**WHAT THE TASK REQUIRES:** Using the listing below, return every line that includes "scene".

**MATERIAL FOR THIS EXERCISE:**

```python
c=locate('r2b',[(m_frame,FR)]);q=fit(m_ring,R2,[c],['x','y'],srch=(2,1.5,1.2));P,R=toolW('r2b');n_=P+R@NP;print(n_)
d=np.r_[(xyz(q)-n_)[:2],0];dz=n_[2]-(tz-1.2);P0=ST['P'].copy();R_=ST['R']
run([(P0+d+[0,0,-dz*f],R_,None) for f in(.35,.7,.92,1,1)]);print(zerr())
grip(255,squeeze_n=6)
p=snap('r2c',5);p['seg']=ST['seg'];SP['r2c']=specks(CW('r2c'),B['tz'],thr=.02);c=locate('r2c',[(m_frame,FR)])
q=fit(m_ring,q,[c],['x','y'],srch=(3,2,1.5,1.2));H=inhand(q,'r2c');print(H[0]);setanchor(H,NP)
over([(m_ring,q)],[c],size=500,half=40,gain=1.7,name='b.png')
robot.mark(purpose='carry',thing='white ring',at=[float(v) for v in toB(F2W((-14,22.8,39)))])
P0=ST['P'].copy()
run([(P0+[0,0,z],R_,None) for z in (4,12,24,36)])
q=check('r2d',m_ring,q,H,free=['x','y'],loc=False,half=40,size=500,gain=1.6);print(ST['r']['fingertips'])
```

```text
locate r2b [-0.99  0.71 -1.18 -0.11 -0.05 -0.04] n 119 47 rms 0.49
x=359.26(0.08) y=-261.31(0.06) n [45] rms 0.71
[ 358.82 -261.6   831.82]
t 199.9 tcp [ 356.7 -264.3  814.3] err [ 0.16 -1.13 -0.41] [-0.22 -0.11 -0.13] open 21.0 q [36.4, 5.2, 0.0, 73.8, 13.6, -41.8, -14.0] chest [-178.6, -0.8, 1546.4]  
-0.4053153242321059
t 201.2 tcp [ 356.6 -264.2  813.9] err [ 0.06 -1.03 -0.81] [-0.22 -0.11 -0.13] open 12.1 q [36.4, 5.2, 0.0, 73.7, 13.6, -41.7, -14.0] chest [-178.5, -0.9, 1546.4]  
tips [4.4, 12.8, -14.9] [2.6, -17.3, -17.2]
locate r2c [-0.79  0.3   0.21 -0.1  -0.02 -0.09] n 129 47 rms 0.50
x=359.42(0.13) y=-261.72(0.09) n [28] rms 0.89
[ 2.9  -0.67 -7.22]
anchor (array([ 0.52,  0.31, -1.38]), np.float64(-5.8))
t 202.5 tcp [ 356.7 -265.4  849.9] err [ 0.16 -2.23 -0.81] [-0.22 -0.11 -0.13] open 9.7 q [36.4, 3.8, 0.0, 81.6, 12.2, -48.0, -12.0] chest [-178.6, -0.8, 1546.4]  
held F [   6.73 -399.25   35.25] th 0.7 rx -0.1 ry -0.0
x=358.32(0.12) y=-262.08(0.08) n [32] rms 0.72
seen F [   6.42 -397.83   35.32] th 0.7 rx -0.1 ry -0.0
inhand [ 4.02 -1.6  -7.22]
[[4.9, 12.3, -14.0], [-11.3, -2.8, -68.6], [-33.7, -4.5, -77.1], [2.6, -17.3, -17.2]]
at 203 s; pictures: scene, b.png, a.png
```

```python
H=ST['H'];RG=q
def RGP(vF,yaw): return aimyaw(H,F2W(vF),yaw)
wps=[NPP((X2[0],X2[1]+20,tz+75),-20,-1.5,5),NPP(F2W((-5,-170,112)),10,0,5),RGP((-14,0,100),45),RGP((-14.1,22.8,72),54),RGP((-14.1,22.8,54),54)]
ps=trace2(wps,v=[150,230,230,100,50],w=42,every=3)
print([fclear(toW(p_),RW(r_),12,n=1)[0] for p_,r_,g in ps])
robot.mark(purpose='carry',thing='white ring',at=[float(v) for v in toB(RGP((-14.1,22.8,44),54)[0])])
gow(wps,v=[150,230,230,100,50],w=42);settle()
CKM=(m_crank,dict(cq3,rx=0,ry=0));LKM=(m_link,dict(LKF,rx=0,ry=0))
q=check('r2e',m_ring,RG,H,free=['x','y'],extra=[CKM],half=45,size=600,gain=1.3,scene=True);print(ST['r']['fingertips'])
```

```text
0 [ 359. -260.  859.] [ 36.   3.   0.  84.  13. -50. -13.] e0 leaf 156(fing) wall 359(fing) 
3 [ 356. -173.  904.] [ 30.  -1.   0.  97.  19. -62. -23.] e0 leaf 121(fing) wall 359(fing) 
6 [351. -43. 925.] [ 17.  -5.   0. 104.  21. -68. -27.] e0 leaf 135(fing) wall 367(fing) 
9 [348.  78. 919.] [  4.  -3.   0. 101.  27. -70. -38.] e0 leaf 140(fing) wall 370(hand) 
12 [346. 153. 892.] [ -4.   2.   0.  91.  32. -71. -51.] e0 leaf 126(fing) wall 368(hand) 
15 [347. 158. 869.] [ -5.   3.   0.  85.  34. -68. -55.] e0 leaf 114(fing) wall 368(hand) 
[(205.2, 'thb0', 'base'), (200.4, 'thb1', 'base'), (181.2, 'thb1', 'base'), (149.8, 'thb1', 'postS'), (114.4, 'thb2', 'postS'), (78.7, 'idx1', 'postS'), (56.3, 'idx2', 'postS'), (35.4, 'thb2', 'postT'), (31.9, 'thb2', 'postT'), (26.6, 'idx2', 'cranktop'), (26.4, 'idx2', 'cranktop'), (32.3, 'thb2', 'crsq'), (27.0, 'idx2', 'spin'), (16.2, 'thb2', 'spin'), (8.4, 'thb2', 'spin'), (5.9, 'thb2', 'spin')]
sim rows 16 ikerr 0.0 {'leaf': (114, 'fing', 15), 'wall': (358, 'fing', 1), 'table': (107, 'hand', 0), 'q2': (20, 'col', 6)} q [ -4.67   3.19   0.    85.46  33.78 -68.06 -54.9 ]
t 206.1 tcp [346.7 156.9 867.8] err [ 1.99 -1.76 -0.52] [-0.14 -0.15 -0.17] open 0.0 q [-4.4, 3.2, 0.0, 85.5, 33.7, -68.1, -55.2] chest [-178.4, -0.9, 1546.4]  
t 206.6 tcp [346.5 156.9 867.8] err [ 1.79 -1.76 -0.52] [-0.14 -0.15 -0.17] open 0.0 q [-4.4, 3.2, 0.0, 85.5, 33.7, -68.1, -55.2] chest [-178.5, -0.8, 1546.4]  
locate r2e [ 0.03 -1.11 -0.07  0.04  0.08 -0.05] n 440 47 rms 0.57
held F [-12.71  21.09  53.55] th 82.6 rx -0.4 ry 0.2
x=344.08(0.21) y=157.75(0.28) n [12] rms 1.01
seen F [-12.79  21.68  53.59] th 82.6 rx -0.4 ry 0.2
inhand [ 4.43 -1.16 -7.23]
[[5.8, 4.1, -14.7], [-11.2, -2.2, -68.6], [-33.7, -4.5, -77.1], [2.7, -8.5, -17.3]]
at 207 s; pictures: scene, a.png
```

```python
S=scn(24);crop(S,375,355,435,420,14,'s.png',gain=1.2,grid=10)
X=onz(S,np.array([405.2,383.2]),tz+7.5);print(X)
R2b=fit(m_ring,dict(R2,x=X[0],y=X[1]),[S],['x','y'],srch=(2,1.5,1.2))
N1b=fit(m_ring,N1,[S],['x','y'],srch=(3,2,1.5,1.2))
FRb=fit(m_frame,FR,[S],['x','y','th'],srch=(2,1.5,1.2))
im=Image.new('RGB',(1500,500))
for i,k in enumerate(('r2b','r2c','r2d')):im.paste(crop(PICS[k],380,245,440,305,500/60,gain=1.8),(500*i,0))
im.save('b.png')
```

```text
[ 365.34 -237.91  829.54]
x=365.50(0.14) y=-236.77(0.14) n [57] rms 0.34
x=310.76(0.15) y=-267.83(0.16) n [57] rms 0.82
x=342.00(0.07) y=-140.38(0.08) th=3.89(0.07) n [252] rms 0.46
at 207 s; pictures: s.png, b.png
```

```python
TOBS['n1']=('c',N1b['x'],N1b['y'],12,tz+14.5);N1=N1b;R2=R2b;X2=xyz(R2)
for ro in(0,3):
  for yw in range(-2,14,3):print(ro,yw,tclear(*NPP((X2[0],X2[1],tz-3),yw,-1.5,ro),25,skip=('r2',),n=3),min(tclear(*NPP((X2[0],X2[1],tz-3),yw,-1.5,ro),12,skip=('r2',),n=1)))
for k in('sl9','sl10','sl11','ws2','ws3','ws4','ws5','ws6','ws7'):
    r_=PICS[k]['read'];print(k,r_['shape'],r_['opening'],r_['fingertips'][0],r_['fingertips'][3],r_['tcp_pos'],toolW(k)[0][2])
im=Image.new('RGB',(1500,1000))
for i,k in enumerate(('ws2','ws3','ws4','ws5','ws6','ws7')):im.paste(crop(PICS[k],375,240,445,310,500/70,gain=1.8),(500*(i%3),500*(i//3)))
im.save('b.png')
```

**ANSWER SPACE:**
at 203 s; pictures: scene, b.png, a.png
q=check('r2e',m_ring,RG,H,free=['x','y'],extra=[CKM],half=45,size=600,gain=1.3,scene=True);print(ST['r']['fingertips'])
at 207 s; pictures: scene, a.png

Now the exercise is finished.